Opposition in Ungarn will Volksabstimmung zur Abschaffung der Flat tax
Bajnai im Interview zu seinen wirtschaftlichen und sozialen Programmpunkten


3. 2006 als ungarisches 9/11?

> Dritter "Angeklagter" ist Ex-Premier Gyurcsány. Zeugenaussagen beim gerade laufenden Prozess gegen den für die Übergriffe 2006 zuständigen Ex-Landespolizeichef und weiter hohe Ex-Beamte sollen belegen, dass Gyurcsány während der gewalttätigen Ausschreitungen direkt die Polizeiführung instruierte und dabei das Innenministerium übergangen habe. Das wäre Macht- und Amtsmissbrauch und ein Rechtsbruch, so die Fidesz-Parteizentrale. Die Aussage stammte von Ferenc Kondorosi, 2006 Innenstaatssekretär, der berichtete, dass Gyurcsány "mehrmals direkt mit Einsatzleitern telefoniert" habe, um Anweisungen zu geben, "wie mit den Demonstranten zu verfahren sei". Außerdem habe er gefordert, dass die Polizisten ihre Kennmarken anlegen sollten und befahl Offizieren, die hinschmeißen wollten, im Dienst zu bleiben. Auch hier genügt es Fidesz nicht, dass die Gerichte ihrer Arbeit und Aufgabe nachgehen. Zweifellos ist, was damals geschah, zum Teil nicht nur illegal gewesen, sondern auch eine handfeste Schweinerei seitens der Machthaber. Was Fidesz, im Verbund mit der extremen Rechten, seitdem jedoch aus den Verfehlungen macht, geradezu ein Lehrbeispiel abwegigen politischen Propagandismus`, der in seiner Vehemenz wie Instrumentalisierung an Kaliber wie 9/11 oder den Berliner Reichstagsbrand findet.

Mehr zum aktuellen Prozess gegen die damalige Polizeiführung
Hintergründe und Berichte zu den Ausschreitungen 2006

Und auf der anderen Seite, die “nationale Mafia”. So einfach ist das in Ungarn.
Hier ein Protest gegen die Schiebereien bei den Tabakhandelskonzessionen.

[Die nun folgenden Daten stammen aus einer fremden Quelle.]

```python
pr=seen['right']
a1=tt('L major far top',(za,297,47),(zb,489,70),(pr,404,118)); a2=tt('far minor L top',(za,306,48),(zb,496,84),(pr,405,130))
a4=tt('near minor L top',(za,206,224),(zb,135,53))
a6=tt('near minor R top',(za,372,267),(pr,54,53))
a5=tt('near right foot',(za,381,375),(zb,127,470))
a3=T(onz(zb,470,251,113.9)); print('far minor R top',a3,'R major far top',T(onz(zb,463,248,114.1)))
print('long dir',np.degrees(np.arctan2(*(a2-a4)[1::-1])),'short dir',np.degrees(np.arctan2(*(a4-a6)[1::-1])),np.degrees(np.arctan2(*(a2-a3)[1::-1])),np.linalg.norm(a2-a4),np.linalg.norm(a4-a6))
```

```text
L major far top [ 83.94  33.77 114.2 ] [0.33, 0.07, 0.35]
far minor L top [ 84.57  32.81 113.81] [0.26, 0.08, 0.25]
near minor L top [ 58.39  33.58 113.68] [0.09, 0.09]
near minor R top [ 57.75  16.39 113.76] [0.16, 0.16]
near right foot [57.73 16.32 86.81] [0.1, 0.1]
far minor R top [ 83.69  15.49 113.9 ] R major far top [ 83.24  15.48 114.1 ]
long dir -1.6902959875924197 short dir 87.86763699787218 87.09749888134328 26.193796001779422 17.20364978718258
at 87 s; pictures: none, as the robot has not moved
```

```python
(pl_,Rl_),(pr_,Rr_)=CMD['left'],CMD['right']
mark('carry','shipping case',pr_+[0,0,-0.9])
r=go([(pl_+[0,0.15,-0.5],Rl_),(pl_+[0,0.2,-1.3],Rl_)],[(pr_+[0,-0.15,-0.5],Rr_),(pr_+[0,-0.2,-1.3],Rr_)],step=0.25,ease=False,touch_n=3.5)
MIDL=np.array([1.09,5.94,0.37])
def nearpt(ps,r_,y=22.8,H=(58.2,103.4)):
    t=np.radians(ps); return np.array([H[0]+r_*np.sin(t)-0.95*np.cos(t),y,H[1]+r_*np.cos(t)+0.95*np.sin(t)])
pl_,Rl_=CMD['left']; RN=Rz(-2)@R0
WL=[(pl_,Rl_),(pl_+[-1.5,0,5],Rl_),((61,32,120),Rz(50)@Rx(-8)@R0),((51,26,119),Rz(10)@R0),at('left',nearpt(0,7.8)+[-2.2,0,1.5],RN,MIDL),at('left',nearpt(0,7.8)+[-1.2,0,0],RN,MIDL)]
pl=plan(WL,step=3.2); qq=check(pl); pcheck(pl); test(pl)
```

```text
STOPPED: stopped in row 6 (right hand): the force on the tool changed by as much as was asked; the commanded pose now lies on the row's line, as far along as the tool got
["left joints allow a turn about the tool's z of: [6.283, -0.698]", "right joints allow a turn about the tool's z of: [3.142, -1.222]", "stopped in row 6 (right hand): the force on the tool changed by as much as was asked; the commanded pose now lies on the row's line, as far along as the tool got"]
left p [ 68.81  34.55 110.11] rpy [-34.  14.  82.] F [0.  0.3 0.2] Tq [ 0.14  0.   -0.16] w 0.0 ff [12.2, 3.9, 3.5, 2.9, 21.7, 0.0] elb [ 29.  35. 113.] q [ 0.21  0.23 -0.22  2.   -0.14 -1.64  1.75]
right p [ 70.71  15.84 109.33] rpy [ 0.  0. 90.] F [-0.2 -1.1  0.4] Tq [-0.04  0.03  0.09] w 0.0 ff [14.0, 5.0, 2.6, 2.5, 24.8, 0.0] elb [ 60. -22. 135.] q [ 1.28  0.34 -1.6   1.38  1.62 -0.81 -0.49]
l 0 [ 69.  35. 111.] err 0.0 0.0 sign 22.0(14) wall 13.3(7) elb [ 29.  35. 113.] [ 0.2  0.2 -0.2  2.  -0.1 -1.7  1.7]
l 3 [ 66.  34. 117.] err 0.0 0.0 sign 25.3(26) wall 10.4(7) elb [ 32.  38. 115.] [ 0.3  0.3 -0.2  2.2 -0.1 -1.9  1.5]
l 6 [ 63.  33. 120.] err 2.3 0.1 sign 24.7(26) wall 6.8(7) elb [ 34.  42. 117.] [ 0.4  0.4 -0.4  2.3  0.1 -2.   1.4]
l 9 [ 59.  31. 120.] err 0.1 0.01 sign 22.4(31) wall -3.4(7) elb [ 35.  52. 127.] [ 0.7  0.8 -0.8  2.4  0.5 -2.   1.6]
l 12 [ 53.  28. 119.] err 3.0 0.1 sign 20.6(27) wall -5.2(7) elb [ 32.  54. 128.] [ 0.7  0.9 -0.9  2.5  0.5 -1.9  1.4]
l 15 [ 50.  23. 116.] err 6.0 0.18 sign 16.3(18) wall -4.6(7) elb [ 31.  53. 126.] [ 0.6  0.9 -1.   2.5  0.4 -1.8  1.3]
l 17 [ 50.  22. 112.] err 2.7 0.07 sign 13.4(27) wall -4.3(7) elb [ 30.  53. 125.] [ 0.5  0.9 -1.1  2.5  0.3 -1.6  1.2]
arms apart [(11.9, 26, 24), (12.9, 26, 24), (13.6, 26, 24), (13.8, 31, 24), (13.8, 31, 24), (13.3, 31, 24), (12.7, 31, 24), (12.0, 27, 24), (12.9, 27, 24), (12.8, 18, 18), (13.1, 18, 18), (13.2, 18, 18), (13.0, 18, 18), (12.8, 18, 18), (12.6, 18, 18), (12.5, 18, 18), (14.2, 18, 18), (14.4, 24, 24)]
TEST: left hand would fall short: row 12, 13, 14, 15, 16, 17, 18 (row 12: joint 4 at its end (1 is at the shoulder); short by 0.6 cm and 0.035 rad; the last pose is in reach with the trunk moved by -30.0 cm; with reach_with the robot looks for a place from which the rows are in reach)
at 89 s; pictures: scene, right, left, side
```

Recht und Gerechtigkeit, Richter als Diener der Politik

Es hat Methode, dass die Regierungspartei die Justiz, also "das Recht" auf die eine Seite stellt, sich selbst hingegen als Verfechter des "Gerechtigkeitsempfinden des Volkes" definiert, also die "Gerechtigkeit" vertritt. Das begann schon 2010, als man mit diesem Argument zum ersten Mal das Verfassungsgericht um wesentliche Kompetenzen brachte (alles, was das Budget tangiert) und geschah erst wieder am Freitag, als Premier Orbán ankündigte, dass - sollten die Gerichte den Forex-Schuldnern keine "Gerechtigkeit" widerfahren lassen, die "Politik dafür sorgen" werde. Lies: die Gerichtsbarkeit ist in den Dienst der Staatspartei zu stellen und damit übrigens auch die Gesetze des Landes, die - sobald sie einem politischen Ziel im Wege stehen - Makkulatur werden. Die Verfassungsänderungen und der Umgang mit den Richtern untermauern diesen Ansatz auch strukturell.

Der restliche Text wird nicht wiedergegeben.